Un passage de L'Antéchrist de Renan —le Christianisme la magie et le théâtre à l'âge de Néron:
Toutes sortes d'intrigues que l'insuffisance des documents ne nous permet pas de démêler aggravaient la position des chrétiens. Les Juifs étaient très-puissants auprès de l'empereur et de Poppée. Les "mathématiciens", c'est-à-dire les devins, entre autres un certain Balbillus d'Éphèse, entouraient l'empereur, et, sous prétexte d'exercer la partie de leur art qui consistait à détourner les fléaux et les mauvais présages, lui donnaient d'atroces conseils. La légende qui mêle à tout ce monde de sorciers le nom de Simon le Magicien est-elle sans aucun fondement? Cela se peut sans doute; mais le contraire se peut aussi. L'auteur de l'Apocalypse est fort préoccupé d'un "faux prophète", qu'il représente comme un suppôt de Néron, comme un thaumaturge faisant tomber le feu du ciel, donnant la vie et la parole à des statues, marquant les hommes du caractère de la Bête. C'est peut-être de Balbillus qu'il s'agit; il faut reconnaître cependant que les prodiges attribués au Faux Prophète par l'Apocalypse ont beaucoup de ressemblance avec les tours d'escamotage que la légende attribue à Simon. L'emblème d'un agneau-dragon, sous lequel le Faux Prophète est désigné dans le même livre, convient mieux également à un faux Messie tel qu'était Simon de Gitton qu'à un simple sorcier. D'un autre côté, la légende de Simon précipité du ciel n'est pas sans analogie avec un accident qui arriva dans l'amphithéâtre, sous Néron, à un acteur qui jouait le rôle d'Icare. Le parti arrêté chez l'uteur de l'Apocalypse de s'exprimer en énigmes jette sur tous ces événements beaucoup d'obscurité; mais on ne se trompe pas en cherchant derrière chaque ligne de ce livre étrange des allusions aux circonstances anecdotiques les plus minutieuses du règne de Néron.

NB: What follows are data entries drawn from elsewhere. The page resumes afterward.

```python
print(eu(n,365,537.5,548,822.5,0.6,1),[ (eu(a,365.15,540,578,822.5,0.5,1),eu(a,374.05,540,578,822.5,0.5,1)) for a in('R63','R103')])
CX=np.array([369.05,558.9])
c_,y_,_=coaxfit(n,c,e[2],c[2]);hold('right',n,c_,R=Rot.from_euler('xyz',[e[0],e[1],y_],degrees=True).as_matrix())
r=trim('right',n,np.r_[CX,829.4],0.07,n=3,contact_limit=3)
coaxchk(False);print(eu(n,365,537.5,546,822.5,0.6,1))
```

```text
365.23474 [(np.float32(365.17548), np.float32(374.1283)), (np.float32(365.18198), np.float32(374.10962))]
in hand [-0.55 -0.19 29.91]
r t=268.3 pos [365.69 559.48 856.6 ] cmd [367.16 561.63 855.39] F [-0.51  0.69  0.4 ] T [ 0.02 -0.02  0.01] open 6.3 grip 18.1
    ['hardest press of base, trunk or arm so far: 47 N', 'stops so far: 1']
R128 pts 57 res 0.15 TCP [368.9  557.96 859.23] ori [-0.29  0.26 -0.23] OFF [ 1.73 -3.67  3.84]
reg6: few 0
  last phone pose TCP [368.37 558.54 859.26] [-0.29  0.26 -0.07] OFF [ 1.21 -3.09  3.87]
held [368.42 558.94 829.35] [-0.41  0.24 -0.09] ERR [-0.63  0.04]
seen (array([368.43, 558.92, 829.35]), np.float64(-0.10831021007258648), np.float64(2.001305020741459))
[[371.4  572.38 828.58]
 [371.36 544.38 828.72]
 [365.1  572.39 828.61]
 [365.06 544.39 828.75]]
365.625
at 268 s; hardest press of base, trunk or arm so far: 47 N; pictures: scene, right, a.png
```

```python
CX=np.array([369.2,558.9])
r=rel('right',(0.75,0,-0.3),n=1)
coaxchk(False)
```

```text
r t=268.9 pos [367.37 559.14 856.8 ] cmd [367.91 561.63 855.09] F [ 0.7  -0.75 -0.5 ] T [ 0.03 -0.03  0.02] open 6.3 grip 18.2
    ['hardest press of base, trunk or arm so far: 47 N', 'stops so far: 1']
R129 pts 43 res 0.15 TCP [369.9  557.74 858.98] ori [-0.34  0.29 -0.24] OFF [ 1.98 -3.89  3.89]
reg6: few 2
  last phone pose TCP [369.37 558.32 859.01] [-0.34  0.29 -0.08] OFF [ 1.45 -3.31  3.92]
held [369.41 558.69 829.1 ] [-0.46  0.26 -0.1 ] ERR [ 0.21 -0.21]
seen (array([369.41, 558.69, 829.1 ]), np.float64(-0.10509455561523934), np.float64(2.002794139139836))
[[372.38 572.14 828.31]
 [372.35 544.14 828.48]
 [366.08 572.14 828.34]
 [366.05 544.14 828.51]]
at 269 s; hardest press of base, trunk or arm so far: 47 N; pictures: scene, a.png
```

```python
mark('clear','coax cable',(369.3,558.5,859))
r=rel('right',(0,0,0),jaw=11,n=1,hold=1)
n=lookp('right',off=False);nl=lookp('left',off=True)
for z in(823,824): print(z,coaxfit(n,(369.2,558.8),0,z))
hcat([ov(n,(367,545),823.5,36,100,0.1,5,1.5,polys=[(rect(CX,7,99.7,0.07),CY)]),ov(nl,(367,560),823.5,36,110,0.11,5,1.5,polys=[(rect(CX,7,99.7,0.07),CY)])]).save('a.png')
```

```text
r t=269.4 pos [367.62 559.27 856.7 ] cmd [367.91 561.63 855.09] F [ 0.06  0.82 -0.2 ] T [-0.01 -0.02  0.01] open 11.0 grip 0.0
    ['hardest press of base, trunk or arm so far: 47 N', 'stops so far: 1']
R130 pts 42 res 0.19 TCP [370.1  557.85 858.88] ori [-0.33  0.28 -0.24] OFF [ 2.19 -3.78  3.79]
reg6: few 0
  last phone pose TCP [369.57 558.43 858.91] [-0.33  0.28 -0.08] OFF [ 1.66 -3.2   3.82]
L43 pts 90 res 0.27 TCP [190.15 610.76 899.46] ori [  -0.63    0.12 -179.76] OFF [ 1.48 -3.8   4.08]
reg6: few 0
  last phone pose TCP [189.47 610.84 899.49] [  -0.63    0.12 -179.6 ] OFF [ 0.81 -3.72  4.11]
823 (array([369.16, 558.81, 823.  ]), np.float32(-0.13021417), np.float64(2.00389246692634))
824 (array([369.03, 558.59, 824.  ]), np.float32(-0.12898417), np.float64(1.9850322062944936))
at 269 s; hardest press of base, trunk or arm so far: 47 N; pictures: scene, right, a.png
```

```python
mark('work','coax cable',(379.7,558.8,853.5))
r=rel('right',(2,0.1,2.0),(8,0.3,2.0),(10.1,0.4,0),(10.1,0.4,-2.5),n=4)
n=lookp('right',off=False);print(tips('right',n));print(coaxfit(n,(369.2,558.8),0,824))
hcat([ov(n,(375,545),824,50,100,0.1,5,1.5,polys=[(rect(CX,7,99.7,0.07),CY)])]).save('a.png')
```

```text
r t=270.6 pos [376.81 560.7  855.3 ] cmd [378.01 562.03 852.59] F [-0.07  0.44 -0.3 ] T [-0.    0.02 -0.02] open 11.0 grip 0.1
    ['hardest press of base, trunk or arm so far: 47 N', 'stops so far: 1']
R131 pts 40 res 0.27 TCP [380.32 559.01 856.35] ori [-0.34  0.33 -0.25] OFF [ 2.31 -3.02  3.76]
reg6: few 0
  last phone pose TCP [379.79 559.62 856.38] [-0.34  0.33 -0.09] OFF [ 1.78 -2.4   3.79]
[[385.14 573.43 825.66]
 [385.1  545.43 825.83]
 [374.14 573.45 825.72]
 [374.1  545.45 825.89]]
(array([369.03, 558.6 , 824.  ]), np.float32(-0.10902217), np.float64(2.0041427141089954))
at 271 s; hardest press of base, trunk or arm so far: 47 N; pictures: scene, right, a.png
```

Jamais, du reste, la conscience chrétienne ne fut plus ppressée, plus haletante qu'à ce moment. On se croyait en un état provisoire et de très-courte durée. On attendait chaque jour l'apparition solennelle. "Il vient!... Encore une heure!... Il est proche!..." étaient les mots qu'on se disait à tout instant. L'esprit du martyre, cette pensée que le martyr glorifie le Christ par sa mort, et que cette mort est une victoire, était déjà universellement répandu. Pour la païen, d'un autre côté, le chrétien devenait une chair naturellement dévolue au supplice. Un drame qui avait vers ce temps beaucoup de succès était celui de Laureolus, où l'acteur principal, sorte de Tartuffe fripon, était crucifié sur la scène aux applaudissements de l'assistance et mangé par un ours. Ce drame était antérieur à l'introduction du christianisme à Rome; on le trouve représenté dès l'an 41; mais il semble au moins qu'on en fit l'application aux martyrs chrétiens; le petit nom de Laureolus, répondant à Stéphanos, pouvait provoquer ces allusions.